I campi, pensati come strutture temporanee, sono andati via via organizzandosi in modo sempre più stabile. Attraversando le viuzze interne era possibile notare come sui lati fossero disposte varie attività lavorative e che queste fossero divise per nazionalità, ciascuna nazionalità aveva l’esclusiva in un determinato settore. Era possibile vedere come cambiavano, a seconda della ricchezza, la tipologia di baracche e di materiali con cui erano costruite. Da rifugi temporanei a piccoli quartieri. Così il campo per rifugiati, pensato per essere temporaneo, è divenuto una vera e propria città con negozi, bancarelle, servizi, scuole, ospedali…

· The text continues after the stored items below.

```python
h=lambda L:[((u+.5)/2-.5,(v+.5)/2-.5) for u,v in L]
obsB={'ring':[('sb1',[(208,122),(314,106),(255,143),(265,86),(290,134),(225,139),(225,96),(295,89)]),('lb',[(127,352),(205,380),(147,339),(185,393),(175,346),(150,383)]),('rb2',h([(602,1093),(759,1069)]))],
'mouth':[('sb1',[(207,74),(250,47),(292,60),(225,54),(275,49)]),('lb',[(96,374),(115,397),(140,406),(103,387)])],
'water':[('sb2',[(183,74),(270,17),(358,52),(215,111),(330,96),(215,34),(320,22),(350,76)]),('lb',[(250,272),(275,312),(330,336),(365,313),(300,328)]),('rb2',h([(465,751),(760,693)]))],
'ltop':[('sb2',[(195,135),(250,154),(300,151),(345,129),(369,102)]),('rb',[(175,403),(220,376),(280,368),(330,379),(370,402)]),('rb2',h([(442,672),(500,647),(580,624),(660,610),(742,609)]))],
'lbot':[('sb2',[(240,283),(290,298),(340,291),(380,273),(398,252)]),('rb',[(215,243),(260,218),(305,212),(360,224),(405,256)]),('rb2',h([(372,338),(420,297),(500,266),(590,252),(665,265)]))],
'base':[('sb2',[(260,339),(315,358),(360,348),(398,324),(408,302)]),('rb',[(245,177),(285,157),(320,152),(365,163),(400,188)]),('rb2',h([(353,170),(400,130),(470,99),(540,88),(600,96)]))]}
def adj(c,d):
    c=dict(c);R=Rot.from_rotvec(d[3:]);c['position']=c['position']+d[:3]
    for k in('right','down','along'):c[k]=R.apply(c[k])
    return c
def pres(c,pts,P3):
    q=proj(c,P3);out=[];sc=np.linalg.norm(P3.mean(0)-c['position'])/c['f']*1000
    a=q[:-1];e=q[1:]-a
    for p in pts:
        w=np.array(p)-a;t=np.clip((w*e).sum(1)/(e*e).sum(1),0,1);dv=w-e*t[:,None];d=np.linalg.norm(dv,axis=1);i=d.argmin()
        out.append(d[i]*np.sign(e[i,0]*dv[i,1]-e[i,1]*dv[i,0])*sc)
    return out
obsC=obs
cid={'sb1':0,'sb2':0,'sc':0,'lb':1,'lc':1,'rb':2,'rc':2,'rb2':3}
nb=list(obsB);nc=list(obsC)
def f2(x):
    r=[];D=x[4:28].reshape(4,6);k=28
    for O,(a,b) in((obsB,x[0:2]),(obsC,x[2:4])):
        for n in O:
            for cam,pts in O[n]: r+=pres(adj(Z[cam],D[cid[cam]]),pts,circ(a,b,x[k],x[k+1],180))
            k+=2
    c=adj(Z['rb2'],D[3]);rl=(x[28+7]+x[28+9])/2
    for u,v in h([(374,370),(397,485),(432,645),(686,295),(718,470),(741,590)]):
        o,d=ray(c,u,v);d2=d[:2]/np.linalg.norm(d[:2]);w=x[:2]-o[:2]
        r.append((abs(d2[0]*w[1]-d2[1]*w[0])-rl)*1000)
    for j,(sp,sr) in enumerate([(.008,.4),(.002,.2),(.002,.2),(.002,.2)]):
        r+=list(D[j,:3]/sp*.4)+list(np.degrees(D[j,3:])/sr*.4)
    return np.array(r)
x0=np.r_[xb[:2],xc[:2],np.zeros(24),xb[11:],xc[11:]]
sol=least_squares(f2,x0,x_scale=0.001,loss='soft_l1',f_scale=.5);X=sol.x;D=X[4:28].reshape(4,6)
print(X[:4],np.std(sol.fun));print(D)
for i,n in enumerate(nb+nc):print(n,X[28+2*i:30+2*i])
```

Un giovane rifugiato ci disse di essere felice, nonostante la situazione lì nel campo fosse pesante, nonostante fosse difficile lavorare per poter dare da mangiare ai propri figli. Ci disse che era felice, anche se forse non lo era veramente, perché lì, senza felicità, sarebbe stata ancora più dura.

Non stupisce quindi lo sconforto odierno degli abitanti di Kakuma, che alcuni siti hanno sintetizzato con “No other home”: il campo è divenuto una casa per chi vi è rifugiato, specie per chi è lì da sempre o da molto tempo.
Per i rifugiati di Kakuma e Dadaab sarà importante conservare quei sentimenti positivi, come quel giovane papà, con cui affrontano una realtà così difficile. Soprattutto in questo momento in cui c’è il rischio che debbano abbandonare quel luogo che, di nuovo o per la prima volta, hanno considerato come propria casa.